Chapter Twenty-Two

Ugh, God, where  was I.

Oh, twenty-two. This should be easy.

Bella, Edward, and Alice are escorted to the lobby, and instructed not to leave until night. No idea why. We’ve managed to avoid sparkles thus far. Bella starts to sob (BECAUSE SHE IS A STRONG WOMAN), and Edward has to calm her down (BECAUSE HE LOVES HER.) Gianna, the mortal at the desk, asks if they need anything, and then goes back to ignoring them. Bella asks if she actually knows what’s going on here, and Edward says she does, she’s hoping that they decide to not eat her in the end and turn her to vampirism. Bella is shocked, simply shocked, that a woman could ever possibly want a vampire. Ed kind of gives her a look, but apparently Bella is immune to irony.

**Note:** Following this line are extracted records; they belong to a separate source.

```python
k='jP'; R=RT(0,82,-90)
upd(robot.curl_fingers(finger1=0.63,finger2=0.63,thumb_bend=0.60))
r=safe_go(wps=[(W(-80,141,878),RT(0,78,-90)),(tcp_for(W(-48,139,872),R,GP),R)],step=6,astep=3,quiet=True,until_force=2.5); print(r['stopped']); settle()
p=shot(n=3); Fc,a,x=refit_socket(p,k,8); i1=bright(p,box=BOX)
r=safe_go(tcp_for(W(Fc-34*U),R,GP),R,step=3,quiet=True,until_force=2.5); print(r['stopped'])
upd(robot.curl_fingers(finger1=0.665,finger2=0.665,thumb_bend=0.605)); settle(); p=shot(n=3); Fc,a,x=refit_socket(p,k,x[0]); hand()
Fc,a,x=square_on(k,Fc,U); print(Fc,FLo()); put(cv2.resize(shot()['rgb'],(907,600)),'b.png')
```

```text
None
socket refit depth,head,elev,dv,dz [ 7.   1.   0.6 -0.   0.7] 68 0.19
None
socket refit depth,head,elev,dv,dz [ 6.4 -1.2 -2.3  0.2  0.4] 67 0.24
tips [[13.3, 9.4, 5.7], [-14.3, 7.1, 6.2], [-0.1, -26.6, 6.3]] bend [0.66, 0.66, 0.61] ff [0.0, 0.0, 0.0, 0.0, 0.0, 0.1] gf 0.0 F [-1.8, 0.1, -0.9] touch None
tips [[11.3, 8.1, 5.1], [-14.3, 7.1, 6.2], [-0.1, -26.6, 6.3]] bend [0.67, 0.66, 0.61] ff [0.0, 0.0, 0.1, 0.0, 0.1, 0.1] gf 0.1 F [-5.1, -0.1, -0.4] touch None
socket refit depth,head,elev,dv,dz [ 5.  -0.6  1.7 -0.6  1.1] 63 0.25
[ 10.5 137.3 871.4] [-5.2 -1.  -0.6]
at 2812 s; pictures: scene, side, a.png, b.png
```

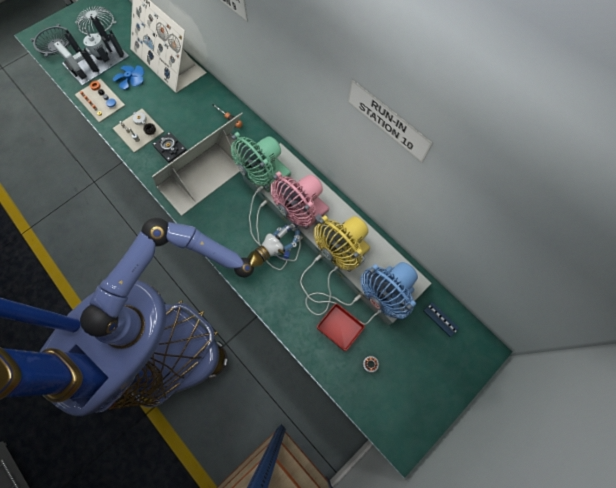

She cries some more because Edward’s here~~! and they spend some indeterminate amount of time touching each other until the sun sets. Bella convinces herself that Edward doesn’t want her and is just pretending, because she is as sharp as a wet rag. Eventually a vampire comes out and tells them they’re free to leave now–probably to get all the canoodling out of his office. They get outside, Alice steals yet another car (because stealing from people isn’t against the vampire moral code), and they drive to the airport.

Cue thrilling airplane action. Bella gets a coke to try to stay awake, and Edward disapproves out-loud, because he knows she has a weakness for caffeine. Uh, since when is it not okay for 18-year-olds to drink coke? Oh right. Morrrrrmonnnnnn.

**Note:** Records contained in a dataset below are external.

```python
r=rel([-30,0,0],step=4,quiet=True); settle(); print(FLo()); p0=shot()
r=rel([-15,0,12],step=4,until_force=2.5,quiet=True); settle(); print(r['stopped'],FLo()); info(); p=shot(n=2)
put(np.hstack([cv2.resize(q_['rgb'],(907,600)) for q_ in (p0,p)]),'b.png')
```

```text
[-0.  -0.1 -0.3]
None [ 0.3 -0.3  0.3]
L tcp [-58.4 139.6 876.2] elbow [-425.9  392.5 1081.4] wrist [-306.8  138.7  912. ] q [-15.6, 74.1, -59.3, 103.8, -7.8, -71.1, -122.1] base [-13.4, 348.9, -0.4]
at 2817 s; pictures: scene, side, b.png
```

So Bella chugs caffeine to stay awake so she can continue to gaze lovingly at Edward. No, she never asks him what the hell that was all about. Never tries to talk about how he just tried to kill himself. They just pet each other’s faces and gaze.

All of the vampires are waiting for them in Sea-Tac. If I weren’t already bored out of my mind I would do the 20 minutes on Google thing to find out if they arrived during the day. I know Stephenie hasn’t been to Sea-Tac, so she probably doesn’t know that there are huge windows all over the place in this airport. But whatev. Jasper and Alice do some gazing of their own. Carlisle and Esme are all “omg thank you for saving our boy,” while in my head they’re cursing that their diabolical plan to get Edward and Bella out of the picture has failed dramatically. Look, they’re just too nice, all right? There’s got to be something wrong with them. Rosalie is all repentant and crap, and Edward totes hates her for being smug about Bella dying. This is actually why I like Rosalie to begin with (FINALLY a character that is not Super Powerful on the Side of Good), but she dismantles all of that by apologizing to Bella. I’m not sure why. What exactly did she do to Bella? Hey, shouldn’t Alice be apologizing for all of this, since she has a crippling inability to see werewolves for crap’s sake?

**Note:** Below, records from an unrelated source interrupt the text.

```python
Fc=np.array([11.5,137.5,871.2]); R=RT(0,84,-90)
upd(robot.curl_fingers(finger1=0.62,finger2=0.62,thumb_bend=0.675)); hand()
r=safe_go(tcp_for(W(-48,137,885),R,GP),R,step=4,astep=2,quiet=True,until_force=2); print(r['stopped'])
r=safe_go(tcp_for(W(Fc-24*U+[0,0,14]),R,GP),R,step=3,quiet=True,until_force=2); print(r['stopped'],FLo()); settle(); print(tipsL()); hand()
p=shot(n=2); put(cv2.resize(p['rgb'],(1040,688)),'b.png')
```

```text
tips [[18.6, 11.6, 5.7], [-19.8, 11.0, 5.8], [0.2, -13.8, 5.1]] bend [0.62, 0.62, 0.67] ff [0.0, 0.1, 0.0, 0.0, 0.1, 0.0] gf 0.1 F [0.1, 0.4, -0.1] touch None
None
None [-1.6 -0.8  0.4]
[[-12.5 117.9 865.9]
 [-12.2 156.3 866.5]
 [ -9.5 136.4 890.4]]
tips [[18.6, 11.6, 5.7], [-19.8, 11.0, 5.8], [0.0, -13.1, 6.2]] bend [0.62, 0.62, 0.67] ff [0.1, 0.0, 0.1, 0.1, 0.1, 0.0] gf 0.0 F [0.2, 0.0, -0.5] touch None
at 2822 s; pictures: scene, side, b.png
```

They get Bella home. Charlie, evidently, has remembered that he is both a cop and a father, and finds it in him to yell at Edward. Edward sort of ignores him at Bella’s behest and takes her upstairs, and she… falls asleep.

WOOOEEEEE that was exciting stuff.

31 Responses to “Chapter Twenty-Two”

  1. Wha…? I waited a WEEK for this? I thought somebody was going to die! I thought Eddie Munster was going to bite Bella-Lugosi. I thought this was a plotted story, not the random typings of a thousand monkeys! *weeps* This book series makes me ashamed to be a writer.

    • Yeah, sorry Mom. The wrap-up for this novel basically amounts to “I LOVE YOU” “I LOVE YOU TOO” “LET’S NEVER FIGHT AGAIN” ~fin~

    • soranomukou Says:

      Excuse me Ms., but it’s forbidden in Article 23.15 of Smeyer’s Mormon Book of Rules and Regulations that there can be no serious character death nor anything resembling tension within her books.

  2. Moonshade Says:

    How does this surprise you, Mrs. Rachel’s Mom? The entire point of this series is that I LOVE YOU SO MUCH SO TENSION DOES NOT EXIST BECAUSE I LOOOOOOVEEE YOU!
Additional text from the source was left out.